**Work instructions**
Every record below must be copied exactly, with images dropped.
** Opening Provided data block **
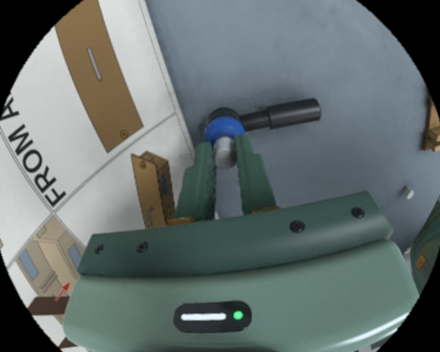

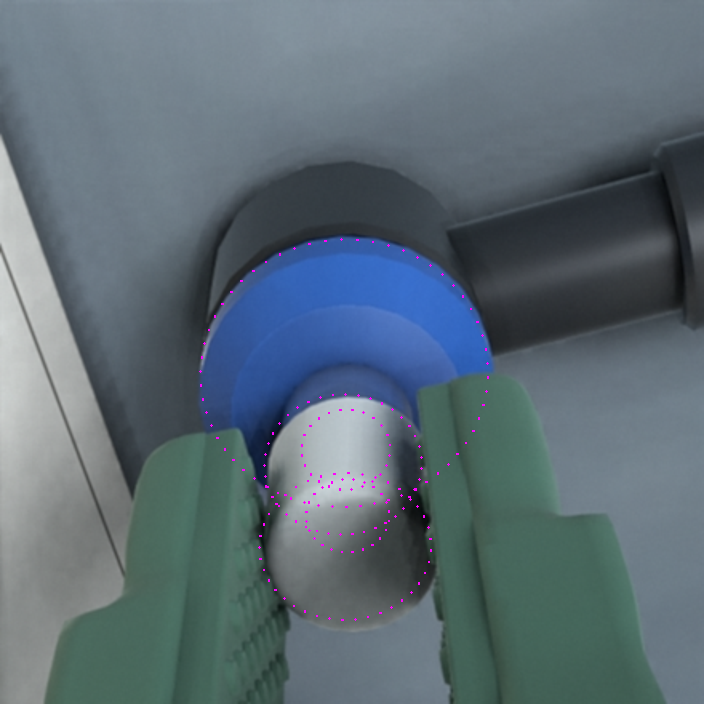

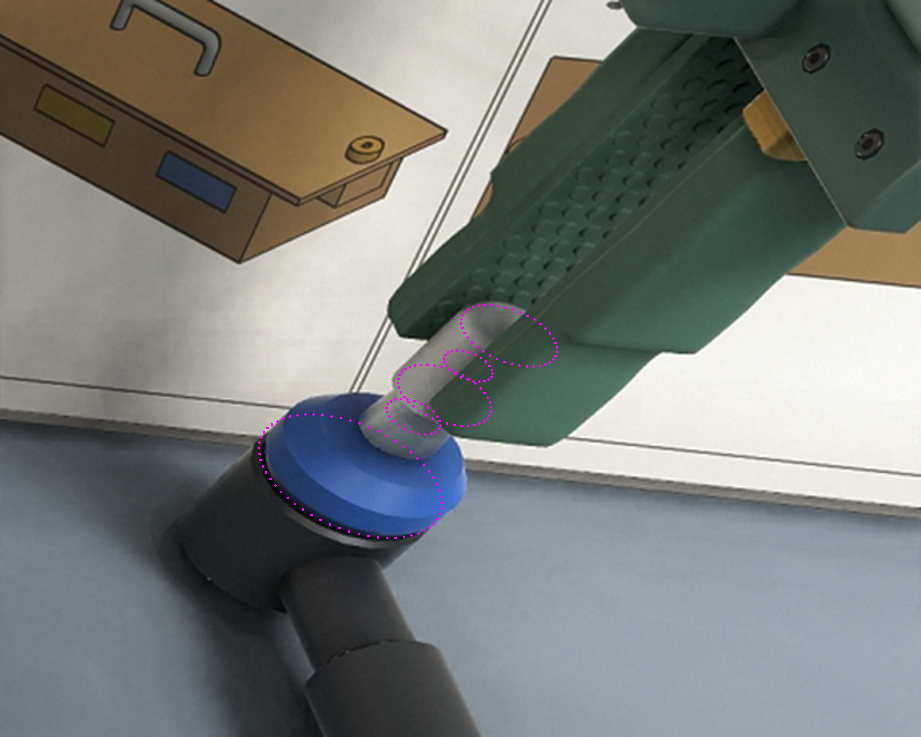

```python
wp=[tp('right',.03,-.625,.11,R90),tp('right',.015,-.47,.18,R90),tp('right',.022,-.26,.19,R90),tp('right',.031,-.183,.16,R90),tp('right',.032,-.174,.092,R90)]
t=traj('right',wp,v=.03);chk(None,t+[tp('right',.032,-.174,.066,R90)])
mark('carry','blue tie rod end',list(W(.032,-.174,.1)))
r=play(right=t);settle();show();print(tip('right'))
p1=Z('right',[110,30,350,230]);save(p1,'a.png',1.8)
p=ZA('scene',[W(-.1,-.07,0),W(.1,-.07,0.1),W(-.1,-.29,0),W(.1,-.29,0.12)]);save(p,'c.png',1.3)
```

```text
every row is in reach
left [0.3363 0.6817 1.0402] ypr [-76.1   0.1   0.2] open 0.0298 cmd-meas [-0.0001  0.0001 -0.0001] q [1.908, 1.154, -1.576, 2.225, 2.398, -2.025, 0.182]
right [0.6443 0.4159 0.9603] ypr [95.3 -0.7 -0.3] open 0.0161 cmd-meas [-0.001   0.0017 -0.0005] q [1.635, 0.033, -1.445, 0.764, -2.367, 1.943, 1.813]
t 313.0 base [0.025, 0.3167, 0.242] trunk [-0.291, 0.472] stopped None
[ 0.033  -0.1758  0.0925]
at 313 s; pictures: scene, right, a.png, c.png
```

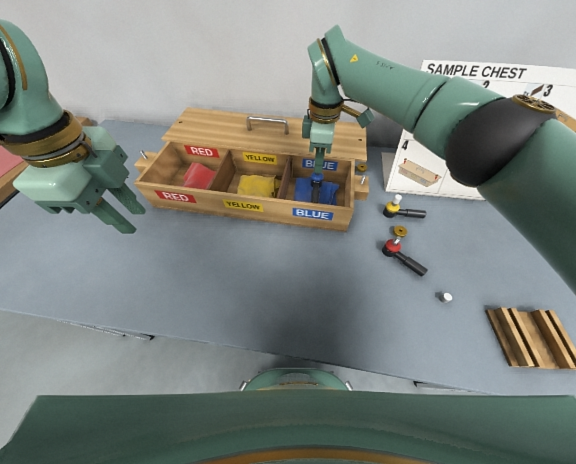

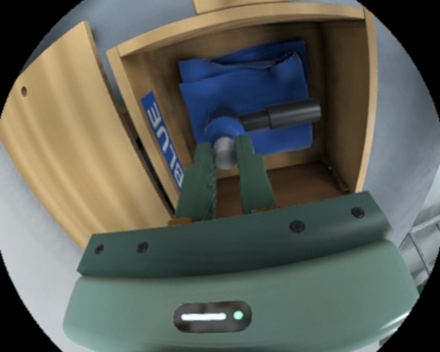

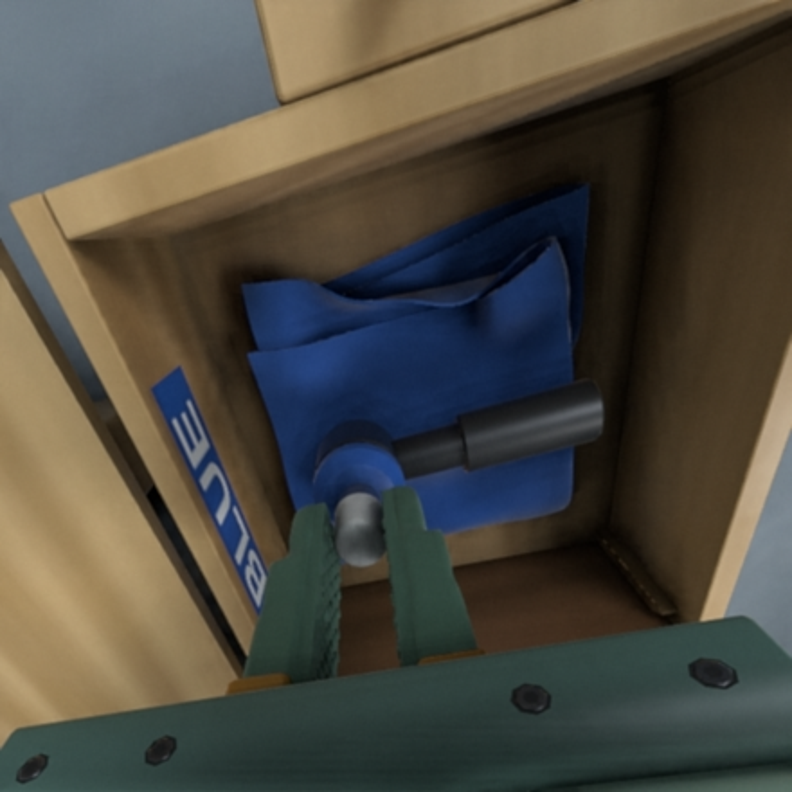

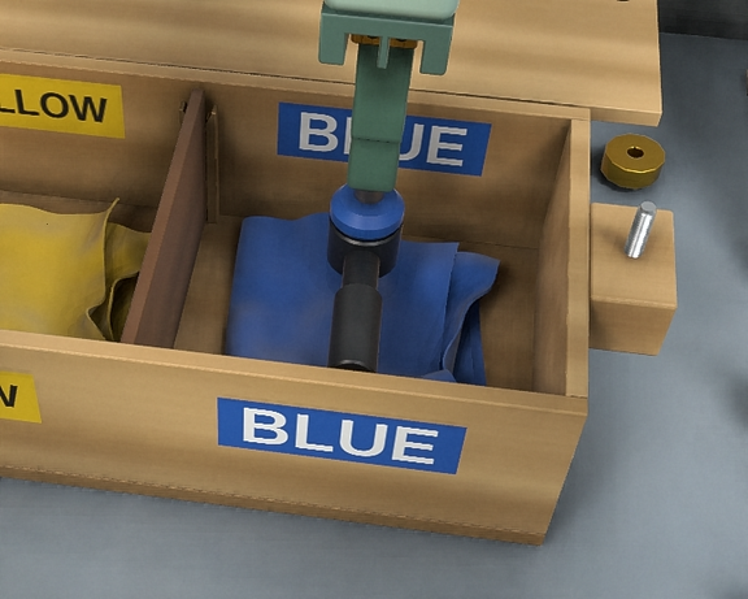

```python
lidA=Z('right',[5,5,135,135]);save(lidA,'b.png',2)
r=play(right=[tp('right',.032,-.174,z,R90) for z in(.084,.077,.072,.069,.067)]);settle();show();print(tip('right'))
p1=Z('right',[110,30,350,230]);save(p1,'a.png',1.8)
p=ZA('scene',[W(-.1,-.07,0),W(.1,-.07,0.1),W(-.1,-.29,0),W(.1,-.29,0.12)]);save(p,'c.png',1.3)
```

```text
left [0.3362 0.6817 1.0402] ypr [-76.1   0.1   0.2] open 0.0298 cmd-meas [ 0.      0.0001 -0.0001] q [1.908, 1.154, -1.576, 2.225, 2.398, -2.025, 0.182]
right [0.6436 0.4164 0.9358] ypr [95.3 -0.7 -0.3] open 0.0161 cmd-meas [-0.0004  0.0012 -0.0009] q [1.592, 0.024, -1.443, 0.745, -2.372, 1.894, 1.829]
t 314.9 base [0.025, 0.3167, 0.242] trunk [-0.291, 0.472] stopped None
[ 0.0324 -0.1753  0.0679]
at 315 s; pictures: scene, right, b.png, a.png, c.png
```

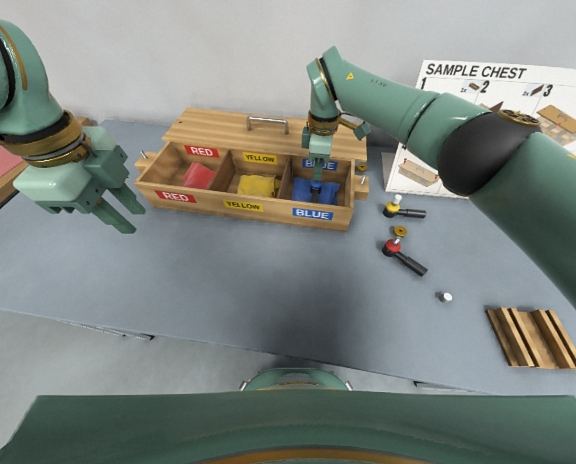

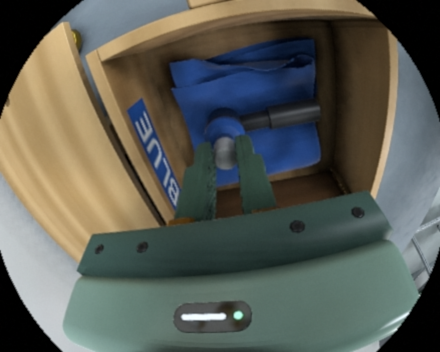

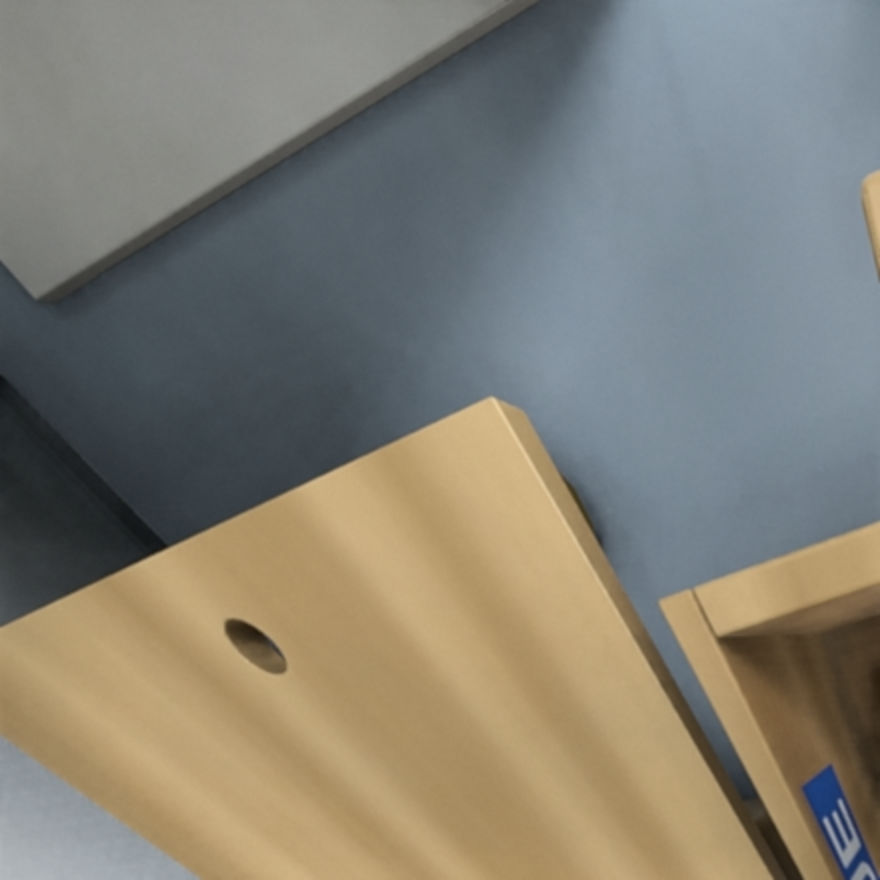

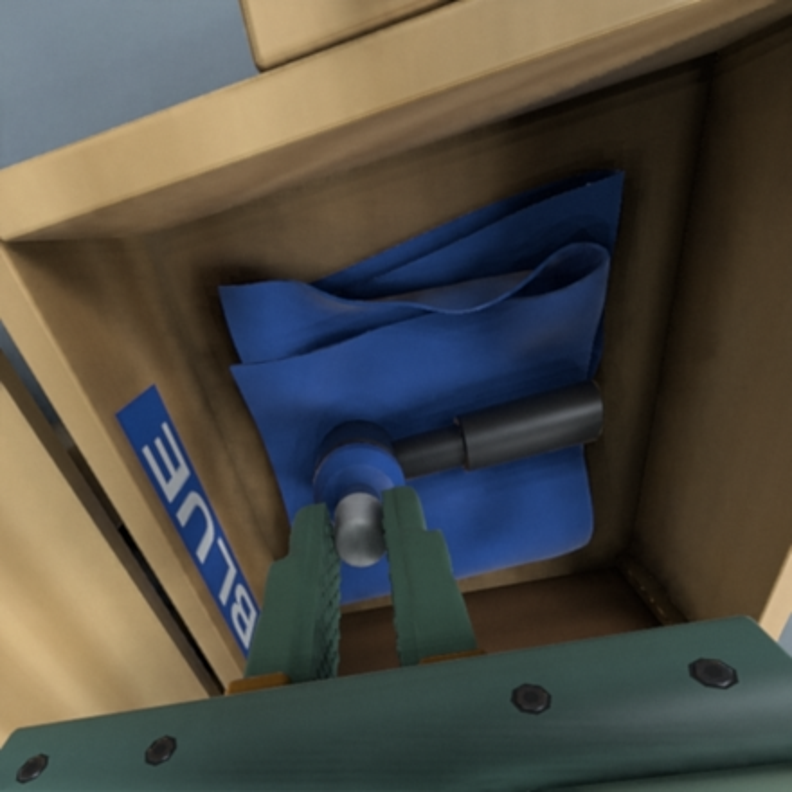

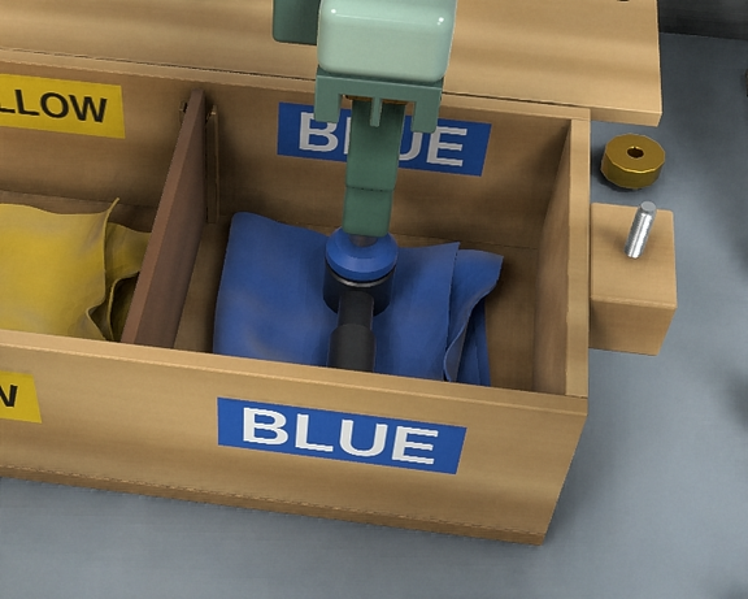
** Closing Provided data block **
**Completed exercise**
```python
wp=[tp('right',.03,-.625,.11,R90),tp('right',.015,-.47,.18,R90),tp('right',.022,-.26,.19,R90),tp('right',.031,-.183,.16,R90),tp('right',.032,-.174,.092,R90)]
t=traj('right',wp,v=.03);chk(None,t+[tp('right',.032,-.174,.066,R90)])
mark('carry','blue tie rod end',list(W(.032,-.174,.1)))
r=play(right=t);settle();show();print(tip('right'))
p1=Z('right',[110,30,350,230]);save(p1,'a.png',1.8)
p=ZA('scene',[W(-.1,-.07,0),W(.1,-.07,0.1),W(-.1,-.29,0),W(.1,-.29,0.12)]);save(p,'c.png',1.3)
```

```text
every row is in reach
left [0.3363 0.6817 1.0402] ypr [-76.1   0.1   0.2] open 0.0298 cmd-meas [-0.0001  0.0001 -0.0001] q [1.908, 1.154, -1.576, 2.225, 2.398, -2.025, 0.182]
right [0.6443 0.4159 0.9603] ypr [95.3 -0.7 -0.3] open 0.0161 cmd-meas [-0.001   0.0017 -0.0005] q [1.635, 0.033, -1.445, 0.764, -2.367, 1.943, 1.813]
t 313.0 base [0.025, 0.3167, 0.242] trunk [-0.291, 0.472] stopped None
[ 0.033  -0.1758  0.0925]
at 313 s; pictures: scene, right, a.png, c.png
```





```python
lidA=Z('right',[5,5,135,135]);save(lidA,'b.png',2)
r=play(right=[tp('right',.032,-.174,z,R90) for z in(.084,.077,.072,.069,.067)]);settle();show();print(tip('right'))
p1=Z('right',[110,30,350,230]);save(p1,'a.png',1.8)
p=ZA('scene',[W(-.1,-.07,0),W(.1,-.07,0.1),W(-.1,-.29,0),W(.1,-.29,0.12)]);save(p,'c.png',1.3)
```

```text
left [0.3362 0.6817 1.0402] ypr [-76.1   0.1   0.2] open 0.0298 cmd-meas [ 0.      0.0001 -0.0001] q [1.908, 1.154, -1.576, 2.225, 2.398, -2.025, 0.182]
right [0.6436 0.4164 0.9358] ypr [95.3 -0.7 -0.3] open 0.0161 cmd-meas [-0.0004  0.0012 -0.0009] q [1.592, 0.024, -1.443, 0.745, -2.372, 1.894, 1.829]
t 314.9 base [0.025, 0.3167, 0.242] trunk [-0.291, 0.472] stopped None
[ 0.0324 -0.1753  0.0679]
at 315 s; pictures: scene, right, b.png, a.png, c.png
```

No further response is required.